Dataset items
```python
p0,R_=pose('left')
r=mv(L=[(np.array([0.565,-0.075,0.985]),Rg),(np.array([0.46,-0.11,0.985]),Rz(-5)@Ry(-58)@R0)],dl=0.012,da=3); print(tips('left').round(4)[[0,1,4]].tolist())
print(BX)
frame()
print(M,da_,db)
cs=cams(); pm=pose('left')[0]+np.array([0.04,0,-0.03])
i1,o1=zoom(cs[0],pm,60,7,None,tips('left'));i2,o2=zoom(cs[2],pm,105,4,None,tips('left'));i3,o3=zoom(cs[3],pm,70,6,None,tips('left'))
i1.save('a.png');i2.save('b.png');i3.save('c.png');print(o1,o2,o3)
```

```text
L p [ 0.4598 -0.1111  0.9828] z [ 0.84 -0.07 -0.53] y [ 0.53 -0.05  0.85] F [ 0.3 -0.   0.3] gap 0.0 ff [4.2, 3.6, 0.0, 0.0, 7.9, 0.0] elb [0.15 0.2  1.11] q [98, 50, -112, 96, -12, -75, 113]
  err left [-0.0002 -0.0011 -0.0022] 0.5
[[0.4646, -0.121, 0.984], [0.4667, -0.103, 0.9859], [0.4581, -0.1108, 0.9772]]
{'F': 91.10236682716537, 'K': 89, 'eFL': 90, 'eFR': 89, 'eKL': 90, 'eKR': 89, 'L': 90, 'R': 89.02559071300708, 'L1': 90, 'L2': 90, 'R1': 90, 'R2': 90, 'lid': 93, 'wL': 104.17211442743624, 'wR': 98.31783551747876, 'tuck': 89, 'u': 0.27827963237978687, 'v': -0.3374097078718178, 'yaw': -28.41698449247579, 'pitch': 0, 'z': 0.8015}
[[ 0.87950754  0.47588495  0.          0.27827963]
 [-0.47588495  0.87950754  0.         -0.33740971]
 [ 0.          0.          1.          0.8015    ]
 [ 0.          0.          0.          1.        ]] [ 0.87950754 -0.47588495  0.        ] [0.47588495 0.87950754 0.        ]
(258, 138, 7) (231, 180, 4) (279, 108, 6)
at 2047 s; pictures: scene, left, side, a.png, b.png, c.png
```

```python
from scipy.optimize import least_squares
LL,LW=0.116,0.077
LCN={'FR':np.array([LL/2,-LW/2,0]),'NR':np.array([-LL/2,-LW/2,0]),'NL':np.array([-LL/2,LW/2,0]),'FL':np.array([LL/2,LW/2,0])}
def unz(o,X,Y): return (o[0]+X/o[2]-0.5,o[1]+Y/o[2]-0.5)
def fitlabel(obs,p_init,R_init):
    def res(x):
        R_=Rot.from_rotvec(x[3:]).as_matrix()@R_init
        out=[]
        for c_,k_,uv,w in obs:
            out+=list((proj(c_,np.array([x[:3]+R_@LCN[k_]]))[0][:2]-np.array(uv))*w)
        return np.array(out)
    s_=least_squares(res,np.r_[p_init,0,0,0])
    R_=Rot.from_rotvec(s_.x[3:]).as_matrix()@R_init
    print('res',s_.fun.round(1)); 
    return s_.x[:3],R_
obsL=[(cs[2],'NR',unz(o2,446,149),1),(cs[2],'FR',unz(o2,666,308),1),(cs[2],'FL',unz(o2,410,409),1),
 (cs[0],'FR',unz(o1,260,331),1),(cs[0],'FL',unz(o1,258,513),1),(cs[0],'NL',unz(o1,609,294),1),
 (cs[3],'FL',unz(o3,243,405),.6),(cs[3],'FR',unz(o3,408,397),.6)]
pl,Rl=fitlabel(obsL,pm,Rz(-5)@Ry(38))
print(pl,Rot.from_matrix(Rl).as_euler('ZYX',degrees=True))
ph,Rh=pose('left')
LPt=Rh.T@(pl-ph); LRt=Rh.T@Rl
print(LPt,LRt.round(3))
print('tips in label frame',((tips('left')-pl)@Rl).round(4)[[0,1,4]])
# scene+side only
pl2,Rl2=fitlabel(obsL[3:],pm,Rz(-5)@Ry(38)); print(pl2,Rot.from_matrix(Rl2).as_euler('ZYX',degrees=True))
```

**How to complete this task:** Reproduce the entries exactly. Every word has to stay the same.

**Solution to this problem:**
```python
p0,R_=pose('left')
r=mv(L=[(np.array([0.565,-0.075,0.985]),Rg),(np.array([0.46,-0.11,0.985]),Rz(-5)@Ry(-58)@R0)],dl=0.012,da=3); print(tips('left').round(4)[[0,1,4]].tolist())
print(BX)
frame()
print(M,da_,db)
cs=cams(); pm=pose('left')[0]+np.array([0.04,0,-0.03])
i1,o1=zoom(cs[0],pm,60,7,None,tips('left'));i2,o2=zoom(cs[2],pm,105,4,None,tips('left'));i3,o3=zoom(cs[3],pm,70,6,None,tips('left'))
i1.save('a.png');i2.save('b.png');i3.save('c.png');print(o1,o2,o3)
```

```text
L p [ 0.4598 -0.1111  0.9828] z [ 0.84 -0.07 -0.53] y [ 0.53 -0.05  0.85] F [ 0.3 -0.   0.3] gap 0.0 ff [4.2, 3.6, 0.0, 0.0, 7.9, 0.0] elb [0.15 0.2  1.11] q [98, 50, -112, 96, -12, -75, 113]
  err left [-0.0002 -0.0011 -0.0022] 0.5
[[0.4646, -0.121, 0.984], [0.4667, -0.103, 0.9859], [0.4581, -0.1108, 0.9772]]
{'F': 91.10236682716537, 'K': 89, 'eFL': 90, 'eFR': 89, 'eKL': 90, 'eKR': 89, 'L': 90, 'R': 89.02559071300708, 'L1': 90, 'L2': 90, 'R1': 90, 'R2': 90, 'lid': 93, 'wL': 104.17211442743624, 'wR': 98.31783551747876, 'tuck': 89, 'u': 0.27827963237978687, 'v': -0.3374097078718178, 'yaw': -28.41698449247579, 'pitch': 0, 'z': 0.8015}
[[ 0.87950754  0.47588495  0.          0.27827963]
 [-0.47588495  0.87950754  0.         -0.33740971]
 [ 0.          0.          1.          0.8015    ]
 [ 0.          0.          0.          1.        ]] [ 0.87950754 -0.47588495  0.        ] [0.47588495 0.87950754 0.        ]
(258, 138, 7) (231, 180, 4) (279, 108, 6)
at 2047 s; pictures: scene, left, side, a.png, b.png, c.png
```

```python
from scipy.optimize import least_squares
LL,LW=0.116,0.077
LCN={'FR':np.array([LL/2,-LW/2,0]),'NR':np.array([-LL/2,-LW/2,0]),'NL':np.array([-LL/2,LW/2,0]),'FL':np.array([LL/2,LW/2,0])}
def unz(o,X,Y): return (o[0]+X/o[2]-0.5,o[1]+Y/o[2]-0.5)
def fitlabel(obs,p_init,R_init):
    def res(x):
        R_=Rot.from_rotvec(x[3:]).as_matrix()@R_init
        out=[]
        for c_,k_,uv,w in obs:
            out+=list((proj(c_,np.array([x[:3]+R_@LCN[k_]]))[0][:2]-np.array(uv))*w)
        return np.array(out)
    s_=least_squares(res,np.r_[p_init,0,0,0])
    R_=Rot.from_rotvec(s_.x[3:]).as_matrix()@R_init
    print('res',s_.fun.round(1)); 
    return s_.x[:3],R_
obsL=[(cs[2],'NR',unz(o2,446,149),1),(cs[2],'FR',unz(o2,666,308),1),(cs[2],'FL',unz(o2,410,409),1),
 (cs[0],'FR',unz(o1,260,331),1),(cs[0],'FL',unz(o1,258,513),1),(cs[0],'NL',unz(o1,609,294),1),
 (cs[3],'FL',unz(o3,243,405),.6),(cs[3],'FR',unz(o3,408,397),.6)]
pl,Rl=fitlabel(obsL,pm,Rz(-5)@Ry(38))
print(pl,Rot.from_matrix(Rl).as_euler('ZYX',degrees=True))
ph,Rh=pose('left')
LPt=Rh.T@(pl-ph); LRt=Rh.T@Rl
print(LPt,LRt.round(3))
print('tips in label frame',((tips('left')-pl)@Rl).round(4)[[0,1,4]])
# scene+side only
pl2,Rl2=fitlabel(obsL[3:],pm,Rz(-5)@Ry(38)); print(pl2,Rot.from_matrix(Rl2).as_euler('ZYX',degrees=True))
```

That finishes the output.